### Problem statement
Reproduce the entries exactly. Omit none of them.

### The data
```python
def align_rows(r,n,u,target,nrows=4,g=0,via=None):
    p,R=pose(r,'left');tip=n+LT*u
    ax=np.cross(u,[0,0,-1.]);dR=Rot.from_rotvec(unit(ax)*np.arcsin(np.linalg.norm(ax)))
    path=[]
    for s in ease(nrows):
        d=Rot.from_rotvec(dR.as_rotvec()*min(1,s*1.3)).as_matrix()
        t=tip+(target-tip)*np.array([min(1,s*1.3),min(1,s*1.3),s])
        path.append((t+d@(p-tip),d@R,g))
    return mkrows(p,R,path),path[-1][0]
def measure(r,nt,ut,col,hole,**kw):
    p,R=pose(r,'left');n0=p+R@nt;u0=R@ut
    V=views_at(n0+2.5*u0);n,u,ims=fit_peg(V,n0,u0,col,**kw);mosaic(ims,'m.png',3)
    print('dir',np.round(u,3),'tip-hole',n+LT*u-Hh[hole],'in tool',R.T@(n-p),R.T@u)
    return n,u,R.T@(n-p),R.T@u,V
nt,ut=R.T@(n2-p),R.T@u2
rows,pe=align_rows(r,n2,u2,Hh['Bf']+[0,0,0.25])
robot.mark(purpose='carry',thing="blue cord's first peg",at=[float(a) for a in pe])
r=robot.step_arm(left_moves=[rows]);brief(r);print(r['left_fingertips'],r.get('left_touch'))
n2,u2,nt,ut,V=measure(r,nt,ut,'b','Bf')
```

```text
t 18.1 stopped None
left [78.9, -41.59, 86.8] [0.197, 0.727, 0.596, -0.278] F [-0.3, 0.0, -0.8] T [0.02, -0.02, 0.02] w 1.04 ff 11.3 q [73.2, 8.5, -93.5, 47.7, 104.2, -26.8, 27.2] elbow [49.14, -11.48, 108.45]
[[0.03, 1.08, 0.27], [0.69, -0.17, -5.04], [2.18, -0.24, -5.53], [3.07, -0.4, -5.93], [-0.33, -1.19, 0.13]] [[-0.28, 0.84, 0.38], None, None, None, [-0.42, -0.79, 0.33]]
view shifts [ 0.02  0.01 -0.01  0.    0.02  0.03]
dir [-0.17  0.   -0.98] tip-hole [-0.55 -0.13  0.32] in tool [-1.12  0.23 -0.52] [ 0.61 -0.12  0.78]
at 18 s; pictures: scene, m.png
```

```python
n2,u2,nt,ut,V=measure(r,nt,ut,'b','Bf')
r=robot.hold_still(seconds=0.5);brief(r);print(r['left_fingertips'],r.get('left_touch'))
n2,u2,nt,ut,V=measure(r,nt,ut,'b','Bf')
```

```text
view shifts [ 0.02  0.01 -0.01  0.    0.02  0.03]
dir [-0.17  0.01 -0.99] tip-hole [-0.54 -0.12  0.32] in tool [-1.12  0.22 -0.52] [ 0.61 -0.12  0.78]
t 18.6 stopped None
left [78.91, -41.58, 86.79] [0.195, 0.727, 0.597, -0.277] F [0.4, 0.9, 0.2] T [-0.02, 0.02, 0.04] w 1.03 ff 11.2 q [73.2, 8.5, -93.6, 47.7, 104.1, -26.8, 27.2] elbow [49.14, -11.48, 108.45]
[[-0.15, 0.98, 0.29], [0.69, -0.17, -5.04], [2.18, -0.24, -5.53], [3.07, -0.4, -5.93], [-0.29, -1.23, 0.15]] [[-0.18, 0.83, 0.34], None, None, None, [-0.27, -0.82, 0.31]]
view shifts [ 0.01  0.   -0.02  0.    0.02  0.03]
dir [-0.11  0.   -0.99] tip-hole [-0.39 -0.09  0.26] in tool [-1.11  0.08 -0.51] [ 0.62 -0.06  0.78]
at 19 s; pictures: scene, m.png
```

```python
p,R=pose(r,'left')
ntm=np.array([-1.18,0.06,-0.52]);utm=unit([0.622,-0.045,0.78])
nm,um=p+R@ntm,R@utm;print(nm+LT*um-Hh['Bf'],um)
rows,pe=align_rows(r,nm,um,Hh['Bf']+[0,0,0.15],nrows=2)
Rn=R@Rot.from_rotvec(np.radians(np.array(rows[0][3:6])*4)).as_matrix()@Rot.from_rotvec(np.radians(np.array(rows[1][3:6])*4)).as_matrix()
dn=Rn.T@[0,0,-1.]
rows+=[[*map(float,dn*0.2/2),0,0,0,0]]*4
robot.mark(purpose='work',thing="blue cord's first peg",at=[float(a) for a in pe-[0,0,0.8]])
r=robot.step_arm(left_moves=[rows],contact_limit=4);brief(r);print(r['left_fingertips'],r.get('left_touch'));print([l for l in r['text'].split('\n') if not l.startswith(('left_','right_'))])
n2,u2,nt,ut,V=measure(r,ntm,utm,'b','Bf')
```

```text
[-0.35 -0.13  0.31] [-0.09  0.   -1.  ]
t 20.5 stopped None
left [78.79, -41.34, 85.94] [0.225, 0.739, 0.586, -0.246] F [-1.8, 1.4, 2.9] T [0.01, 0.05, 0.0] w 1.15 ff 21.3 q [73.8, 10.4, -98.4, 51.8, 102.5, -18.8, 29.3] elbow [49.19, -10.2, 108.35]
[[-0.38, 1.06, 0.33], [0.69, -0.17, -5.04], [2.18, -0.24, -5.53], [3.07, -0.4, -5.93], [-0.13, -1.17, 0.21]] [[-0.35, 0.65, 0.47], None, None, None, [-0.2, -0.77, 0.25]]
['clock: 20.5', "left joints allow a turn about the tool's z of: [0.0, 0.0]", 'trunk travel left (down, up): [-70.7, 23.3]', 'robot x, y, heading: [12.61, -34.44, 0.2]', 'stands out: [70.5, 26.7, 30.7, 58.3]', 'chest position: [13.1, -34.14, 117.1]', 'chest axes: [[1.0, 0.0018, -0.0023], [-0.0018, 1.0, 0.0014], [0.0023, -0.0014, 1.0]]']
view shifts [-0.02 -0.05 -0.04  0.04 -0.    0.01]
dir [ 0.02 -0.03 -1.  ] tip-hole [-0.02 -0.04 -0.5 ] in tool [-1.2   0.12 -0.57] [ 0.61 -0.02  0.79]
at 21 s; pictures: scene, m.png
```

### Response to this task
```python
def align_rows(r,n,u,target,nrows=4,g=0,via=None):
    p,R=pose(r,'left');tip=n+LT*u
    ax=np.cross(u,[0,0,-1.]);dR=Rot.from_rotvec(unit(ax)*np.arcsin(np.linalg.norm(ax)))
    path=[]
    for s in ease(nrows):
        d=Rot.from_rotvec(dR.as_rotvec()*min(1,s*1.3)).as_matrix()
        t=tip+(target-tip)*np.array([min(1,s*1.3),min(1,s*1.3),s])
        path.append((t+d@(p-tip),d@R,g))
    return mkrows(p,R,path),path[-1][0]
def measure(r,nt,ut,col,hole,**kw):
    p,R=pose(r,'left');n0=p+R@nt;u0=R@ut
    V=views_at(n0+2.5*u0);n,u,ims=fit_peg(V,n0,u0,col,**kw);mosaic(ims,'m.png',3)
    print('dir',np.round(u,3),'tip-hole',n+LT*u-Hh[hole],'in tool',R.T@(n-p),R.T@u)
    return n,u,R.T@(n-p),R.T@u,V
nt,ut=R.T@(n2-p),R.T@u2
rows,pe=align_rows(r,n2,u2,Hh['Bf']+[0,0,0.25])
robot.mark(purpose='carry',thing="blue cord's first peg",at=[float(a) for a in pe])
r=robot.step_arm(left_moves=[rows]);brief(r);print(r['left_fingertips'],r.get('left_touch'))
n2,u2,nt,ut,V=measure(r,nt,ut,'b','Bf')
```

```text
t 18.1 stopped None
left [78.9, -41.59, 86.8] [0.197, 0.727, 0.596, -0.278] F [-0.3, 0.0, -0.8] T [0.02, -0.02, 0.02] w 1.04 ff 11.3 q [73.2, 8.5, -93.5, 47.7, 104.2, -26.8, 27.2] elbow [49.14, -11.48, 108.45]
[[0.03, 1.08, 0.27], [0.69, -0.17, -5.04], [2.18, -0.24, -5.53], [3.07, -0.4, -5.93], [-0.33, -1.19, 0.13]] [[-0.28, 0.84, 0.38], None, None, None, [-0.42, -0.79, 0.33]]
view shifts [ 0.02  0.01 -0.01  0.    0.02  0.03]
dir [-0.17  0.   -0.98] tip-hole [-0.55 -0.13  0.32] in tool [-1.12  0.23 -0.52] [ 0.61 -0.12  0.78]
at 18 s; pictures: scene, m.png
```

```python
n2,u2,nt,ut,V=measure(r,nt,ut,'b','Bf')
r=robot.hold_still(seconds=0.5);brief(r);print(r['left_fingertips'],r.get('left_touch'))
n2,u2,nt,ut,V=measure(r,nt,ut,'b','Bf')
```

```text
view shifts [ 0.02  0.01 -0.01  0.    0.02  0.03]
dir [-0.17  0.01 -0.99] tip-hole [-0.54 -0.12  0.32] in tool [-1.12  0.22 -0.52] [ 0.61 -0.12  0.78]
t 18.6 stopped None
left [78.91, -41.58, 86.79] [0.195, 0.727, 0.597, -0.277] F [0.4, 0.9, 0.2] T [-0.02, 0.02, 0.04] w 1.03 ff 11.2 q [73.2, 8.5, -93.6, 47.7, 104.1, -26.8, 27.2] elbow [49.14, -11.48, 108.45]
[[-0.15, 0.98, 0.29], [0.69, -0.17, -5.04], [2.18, -0.24, -5.53], [3.07, -0.4, -5.93], [-0.29, -1.23, 0.15]] [[-0.18, 0.83, 0.34], None, None, None, [-0.27, -0.82, 0.31]]
view shifts [ 0.01  0.   -0.02  0.    0.02  0.03]
dir [-0.11  0.   -0.99] tip-hole [-0.39 -0.09  0.26] in tool [-1.11  0.08 -0.51] [ 0.62 -0.06  0.78]
at 19 s; pictures: scene, m.png
```

```python
p,R=pose(r,'left')
ntm=np.array([-1.18,0.06,-0.52]);utm=unit([0.622,-0.045,0.78])
nm,um=p+R@ntm,R@utm;print(nm+LT*um-Hh['Bf'],um)
rows,pe=align_rows(r,nm,um,Hh['Bf']+[0,0,0.15],nrows=2)
Rn=R@Rot.from_rotvec(np.radians(np.array(rows[0][3:6])*4)).as_matrix()@Rot.from_rotvec(np.radians(np.array(rows[1][3:6])*4)).as_matrix()
dn=Rn.T@[0,0,-1.]
rows+=[[*map(float,dn*0.2/2),0,0,0,0]]*4
robot.mark(purpose='work',thing="blue cord's first peg",at=[float(a) for a in pe-[0,0,0.8]])
r=robot.step_arm(left_moves=[rows],contact_limit=4);brief(r);print(r['left_fingertips'],r.get('left_touch'));print([l for l in r['text'].split('\n') if not l.startswith(('left_','right_'))])
n2,u2,nt,ut,V=measure(r,ntm,utm,'b','Bf')
```

```text
[-0.35 -0.13  0.31] [-0.09  0.   -1.  ]
t 20.5 stopped None
left [78.79, -41.34, 85.94] [0.225, 0.739, 0.586, -0.246] F [-1.8, 1.4, 2.9] T [0.01, 0.05, 0.0] w 1.15 ff 21.3 q [73.8, 10.4, -98.4, 51.8, 102.5, -18.8, 29.3] elbow [49.19, -10.2, 108.35]
[[-0.38, 1.06, 0.33], [0.69, -0.17, -5.04], [2.18, -0.24, -5.53], [3.07, -0.4, -5.93], [-0.13, -1.17, 0.21]] [[-0.35, 0.65, 0.47], None, None, None, [-0.2, -0.77, 0.25]]
['clock: 20.5', "left joints allow a turn about the tool's z of: [0.0, 0.0]", 'trunk travel left (down, up): [-70.7, 23.3]', 'robot x, y, heading: [12.61, -34.44, 0.2]', 'stands out: [70.5, 26.7, 30.7, 58.3]', 'chest position: [13.1, -34.14, 117.1]', 'chest axes: [[1.0, 0.0018, -0.0023], [-0.0018, 1.0, 0.0014], [0.0023, -0.0014, 1.0]]']
view shifts [-0.02 -0.05 -0.04  0.04 -0.    0.01]
dir [ 0.02 -0.03 -1.  ] tip-hole [-0.02 -0.04 -0.5 ] in tool [-1.2   0.12 -0.57] [ 0.61 -0.02  0.79]
at 21 s; pictures: scene, m.png
```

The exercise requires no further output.